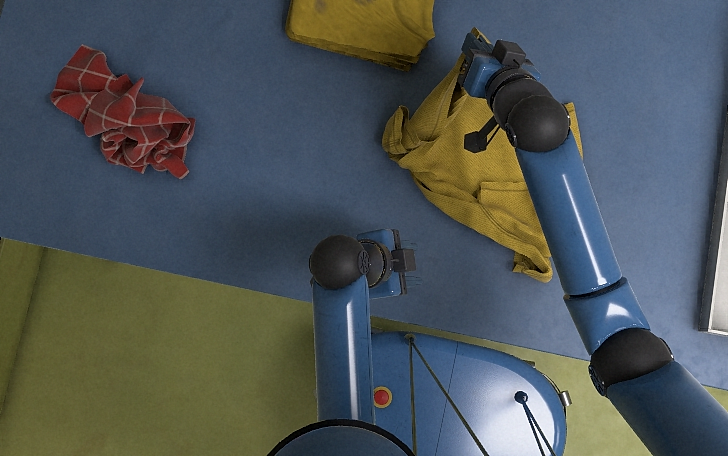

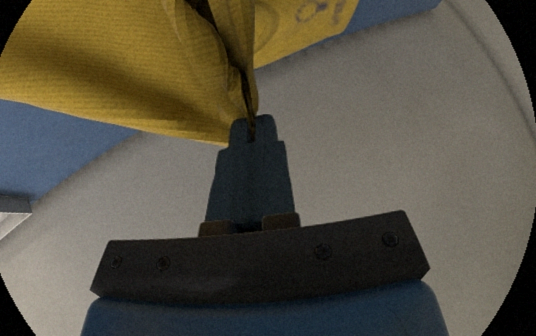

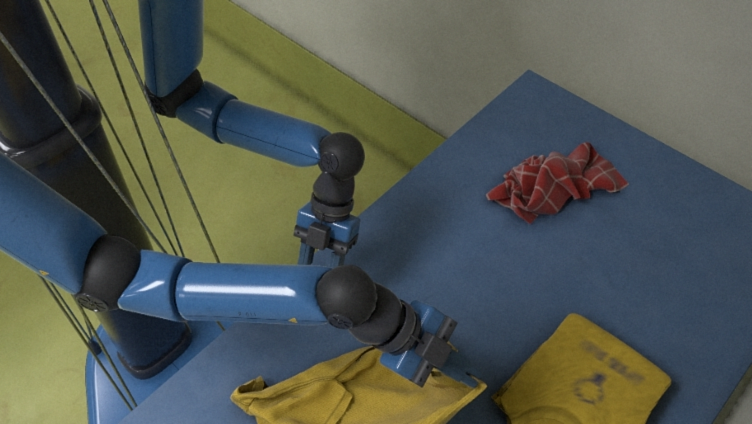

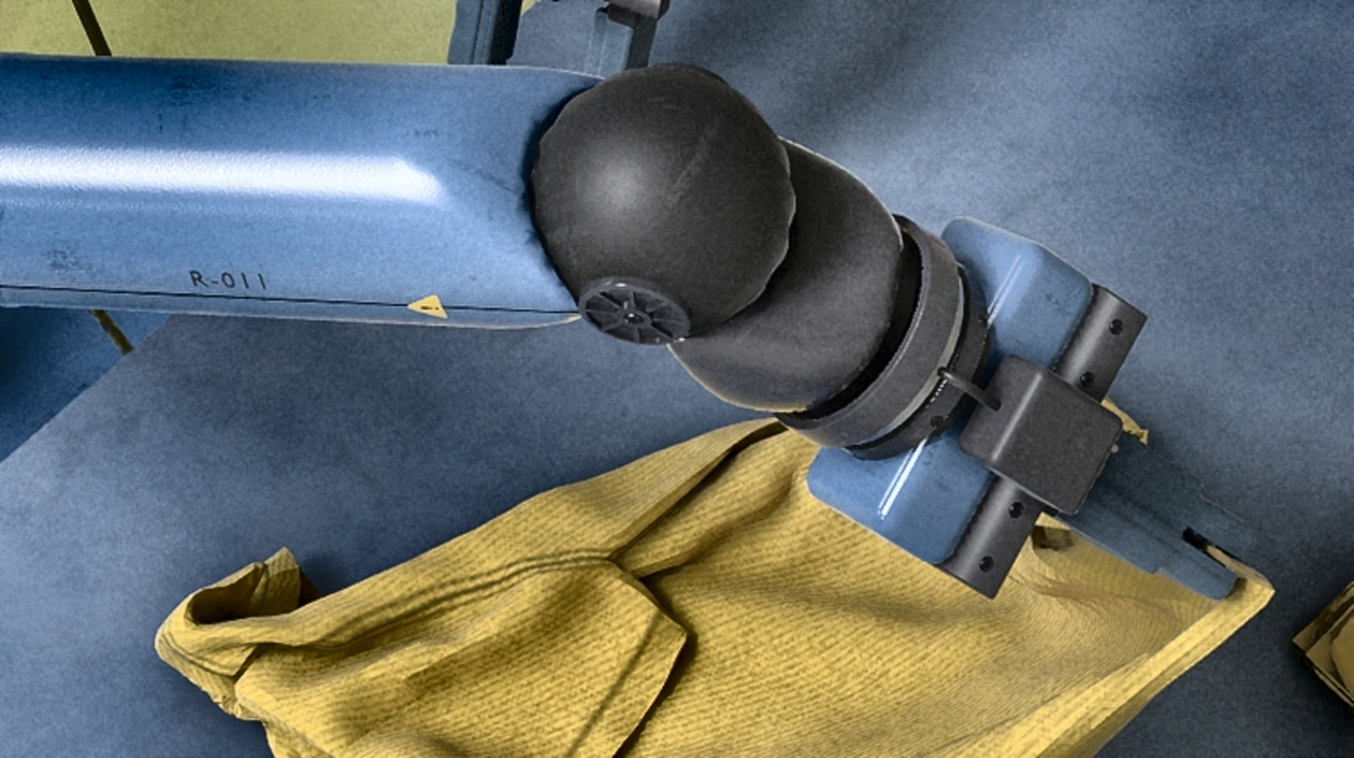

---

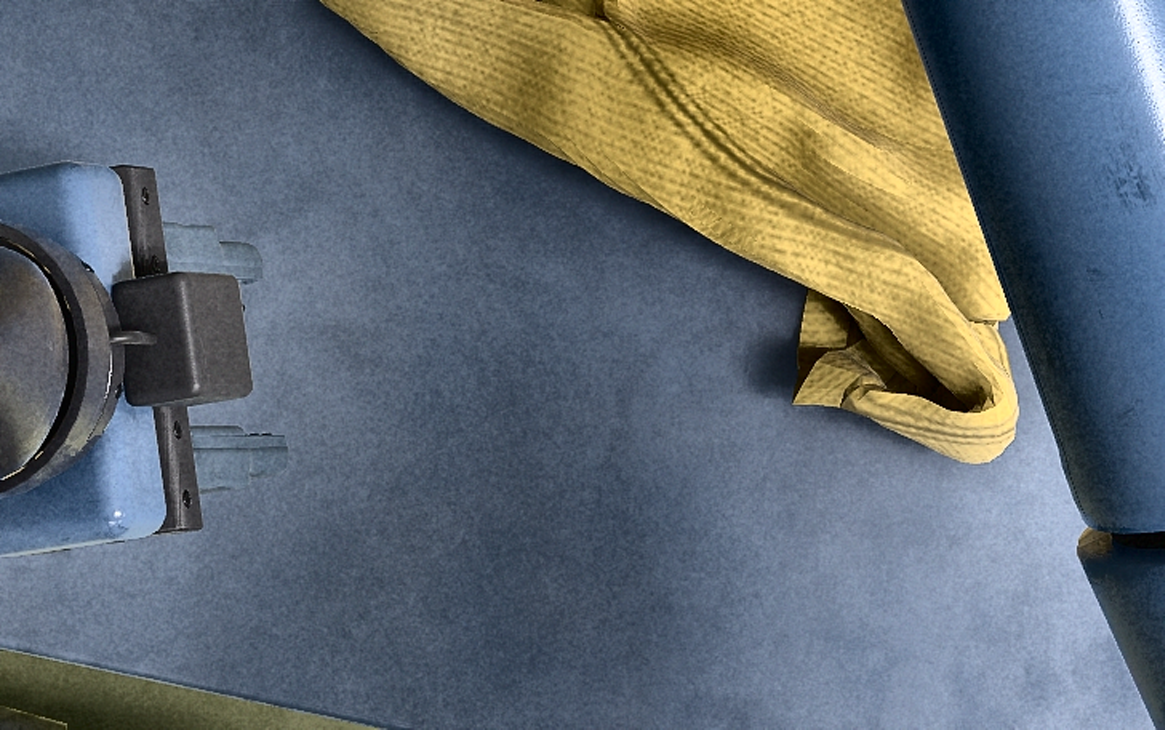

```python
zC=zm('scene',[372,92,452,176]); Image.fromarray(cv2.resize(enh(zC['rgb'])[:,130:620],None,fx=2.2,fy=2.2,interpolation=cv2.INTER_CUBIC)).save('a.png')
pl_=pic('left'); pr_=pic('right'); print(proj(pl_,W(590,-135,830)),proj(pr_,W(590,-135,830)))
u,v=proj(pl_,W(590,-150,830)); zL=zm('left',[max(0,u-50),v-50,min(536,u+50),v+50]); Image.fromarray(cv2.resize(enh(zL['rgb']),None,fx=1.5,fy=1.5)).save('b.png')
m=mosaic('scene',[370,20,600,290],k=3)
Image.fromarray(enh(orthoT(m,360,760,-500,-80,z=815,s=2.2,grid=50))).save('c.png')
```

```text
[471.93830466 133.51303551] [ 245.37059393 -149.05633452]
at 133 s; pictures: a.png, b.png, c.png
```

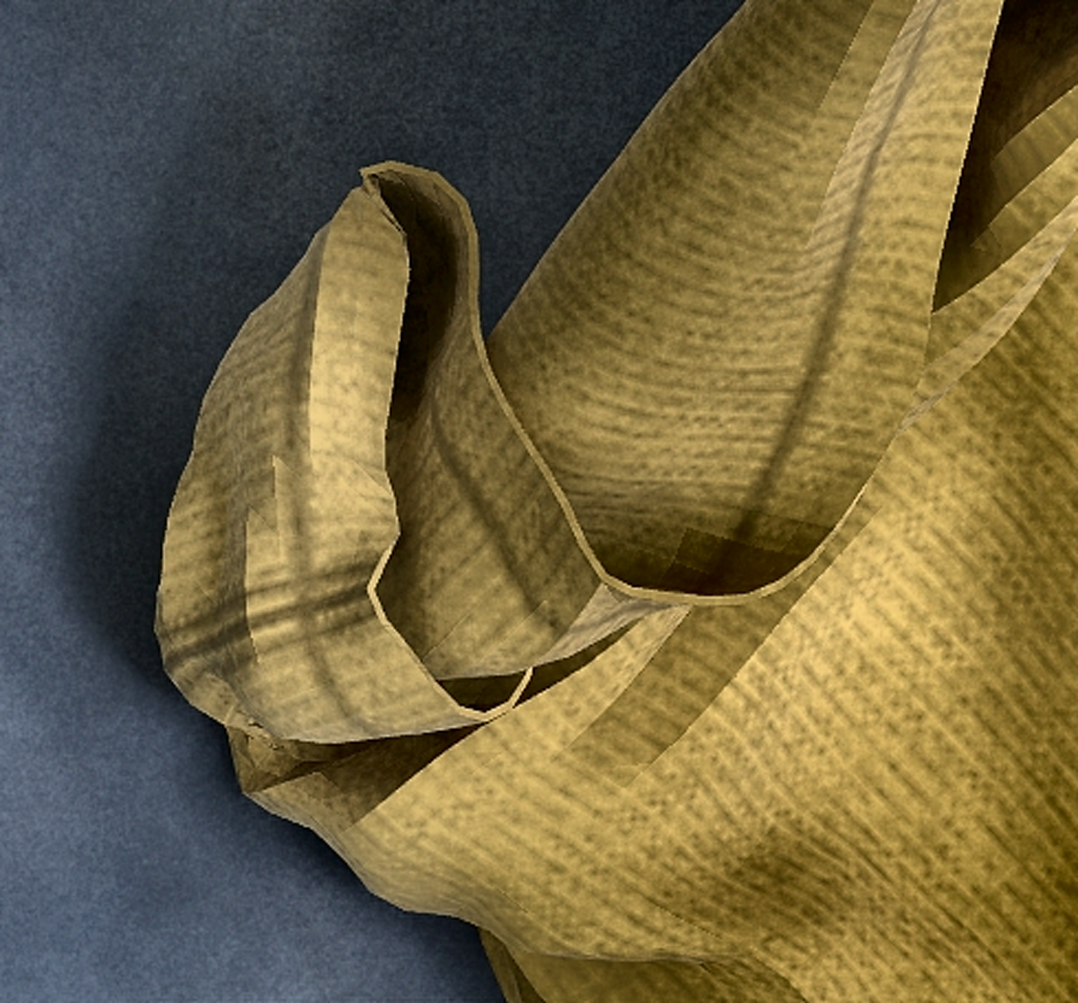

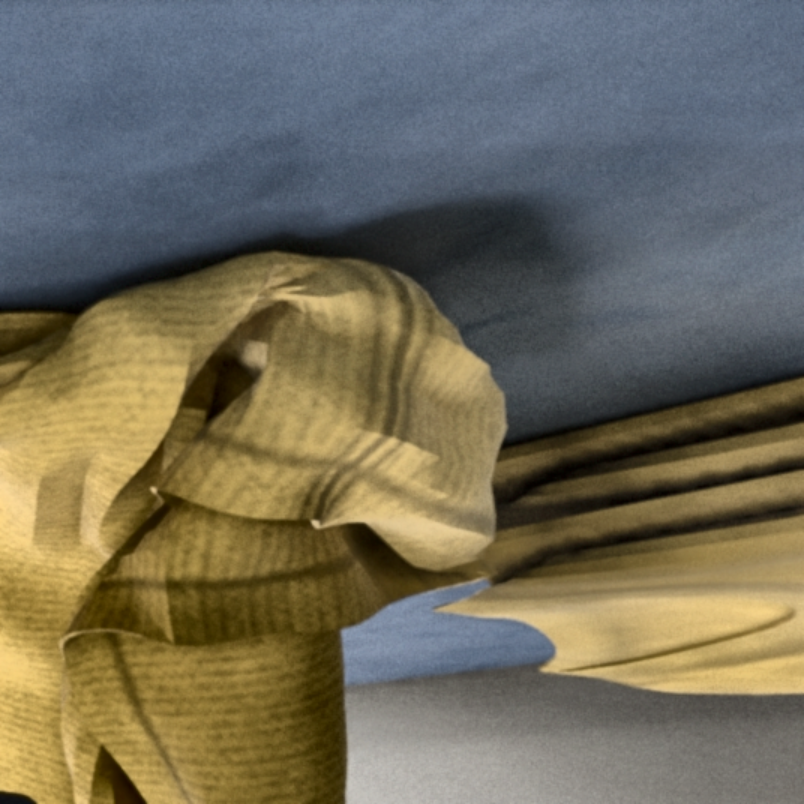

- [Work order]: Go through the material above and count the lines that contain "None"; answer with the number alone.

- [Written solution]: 2